Novo Nordisk announced that the Endocrinologic and Metabolic Drugs Advisory Committee (EMDAC) of the US Food and Drug Administration (FDA) voted 16-0 in favour of the approval of once-weekly semaglutide to improve glycaemic control in adults with type 2 diabetes. One member of the committee abstained.

Based on the data included in the New Drug Application (NDA) for semaglutide, the FDA asked the panel members to discuss whether Novo Nordisk has provided adequate evidence to establish the efficacy and safety profile of semaglutide for the treatment of type 2 diabetes in adults.

The recommendation for approval was based on a global development programme involving more than 8,000 adults with type 2 diabetes in the eight SUSTAIN phase 3a clinical trials, including a cardiovascular outcomes trial.
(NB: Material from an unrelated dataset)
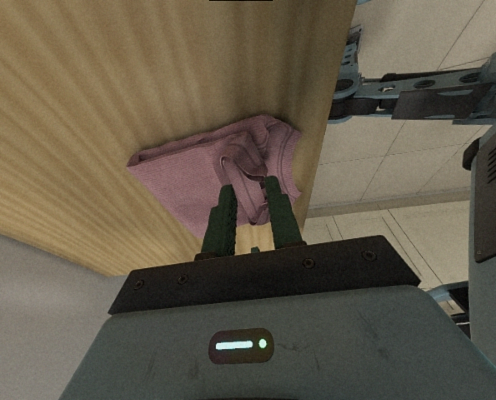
"Semaglutide has demonstrated the potential to improve the treatment of type 2 diabetes and the positive recommendation from the Advisory Committee marks an important step towards making semaglutide available to adults with type 2 diabetes in the US. We look forward to working with the FDA as they complete their review of semaglutide," said Mads Krogsgaard Thomsen, executive vice president and chief science officer.

The NDA for once-weekly semaglutide was submitted to the FDA in December 2016 under the US FDA`s Prescription Drug User Fee Act V (PDUFA V) regulation. Semaglutide is currently under review by several regulatory agencies, including the European Medicines Agency and the Japanese Pharmaceuticals and Medical Devices Agency.